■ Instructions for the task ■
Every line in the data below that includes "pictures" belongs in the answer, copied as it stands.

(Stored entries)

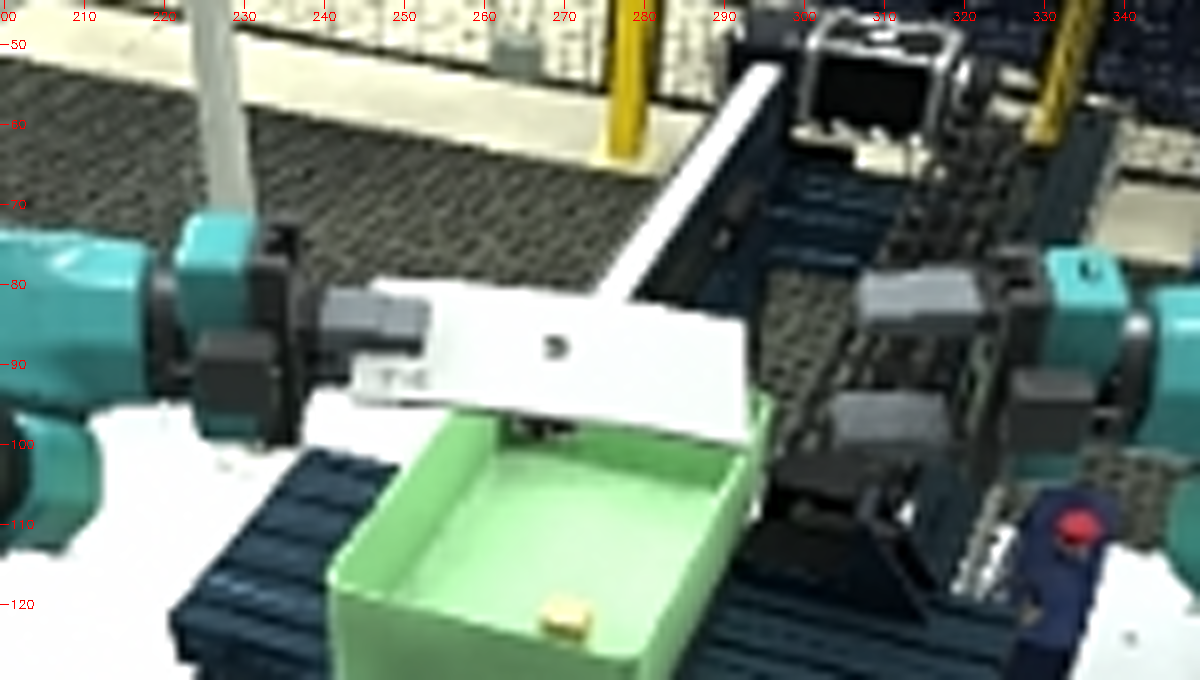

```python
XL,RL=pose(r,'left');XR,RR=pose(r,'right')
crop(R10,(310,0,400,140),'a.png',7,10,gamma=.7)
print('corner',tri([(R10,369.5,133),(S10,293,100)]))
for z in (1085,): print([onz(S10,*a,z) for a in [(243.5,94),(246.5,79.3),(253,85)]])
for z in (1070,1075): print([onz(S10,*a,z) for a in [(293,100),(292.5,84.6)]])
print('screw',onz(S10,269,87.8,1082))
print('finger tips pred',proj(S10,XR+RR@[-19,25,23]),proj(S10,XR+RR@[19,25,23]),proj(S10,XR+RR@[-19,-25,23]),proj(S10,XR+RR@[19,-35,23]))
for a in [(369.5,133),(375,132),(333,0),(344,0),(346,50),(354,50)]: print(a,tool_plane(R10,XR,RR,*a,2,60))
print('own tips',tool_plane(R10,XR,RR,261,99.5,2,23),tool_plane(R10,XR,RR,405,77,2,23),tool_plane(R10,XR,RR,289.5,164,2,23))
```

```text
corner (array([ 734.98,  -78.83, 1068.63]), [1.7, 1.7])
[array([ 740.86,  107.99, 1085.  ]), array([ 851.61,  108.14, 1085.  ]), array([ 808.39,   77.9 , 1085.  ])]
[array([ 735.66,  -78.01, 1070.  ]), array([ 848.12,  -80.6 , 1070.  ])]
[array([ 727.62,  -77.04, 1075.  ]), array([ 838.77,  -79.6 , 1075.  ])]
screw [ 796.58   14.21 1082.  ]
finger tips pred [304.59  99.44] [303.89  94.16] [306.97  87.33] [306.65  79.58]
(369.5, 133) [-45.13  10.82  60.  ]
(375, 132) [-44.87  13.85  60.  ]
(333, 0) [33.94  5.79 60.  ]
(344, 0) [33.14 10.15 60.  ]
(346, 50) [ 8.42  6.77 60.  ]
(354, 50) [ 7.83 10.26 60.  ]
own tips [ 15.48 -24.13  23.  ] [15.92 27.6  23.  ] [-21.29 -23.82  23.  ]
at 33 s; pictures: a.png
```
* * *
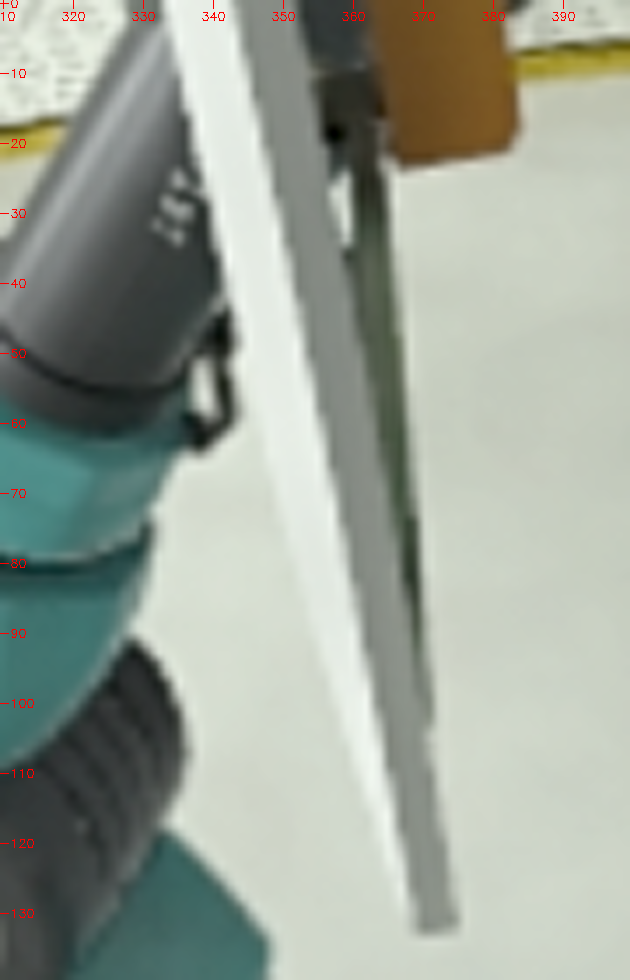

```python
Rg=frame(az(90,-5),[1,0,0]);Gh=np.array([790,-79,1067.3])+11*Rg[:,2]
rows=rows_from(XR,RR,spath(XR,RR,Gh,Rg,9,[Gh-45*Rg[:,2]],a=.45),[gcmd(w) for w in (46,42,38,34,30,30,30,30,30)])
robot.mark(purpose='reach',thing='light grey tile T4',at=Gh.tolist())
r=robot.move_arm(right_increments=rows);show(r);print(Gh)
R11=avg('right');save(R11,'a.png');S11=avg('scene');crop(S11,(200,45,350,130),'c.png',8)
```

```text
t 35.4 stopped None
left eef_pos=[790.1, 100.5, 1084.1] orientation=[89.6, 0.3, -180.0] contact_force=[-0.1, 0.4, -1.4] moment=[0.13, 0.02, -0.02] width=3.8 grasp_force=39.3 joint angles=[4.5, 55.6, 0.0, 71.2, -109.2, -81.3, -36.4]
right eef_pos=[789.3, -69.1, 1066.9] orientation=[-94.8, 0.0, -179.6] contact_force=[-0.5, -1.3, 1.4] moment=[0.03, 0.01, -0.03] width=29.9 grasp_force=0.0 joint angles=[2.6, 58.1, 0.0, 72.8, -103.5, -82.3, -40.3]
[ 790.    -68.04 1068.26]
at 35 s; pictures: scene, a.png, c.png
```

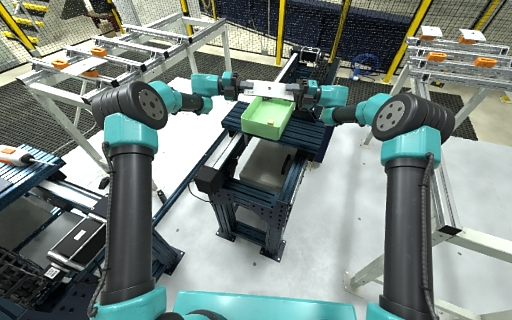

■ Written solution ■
at 33 s; pictures: a.png
at 35 s; pictures: scene, a.png, c.png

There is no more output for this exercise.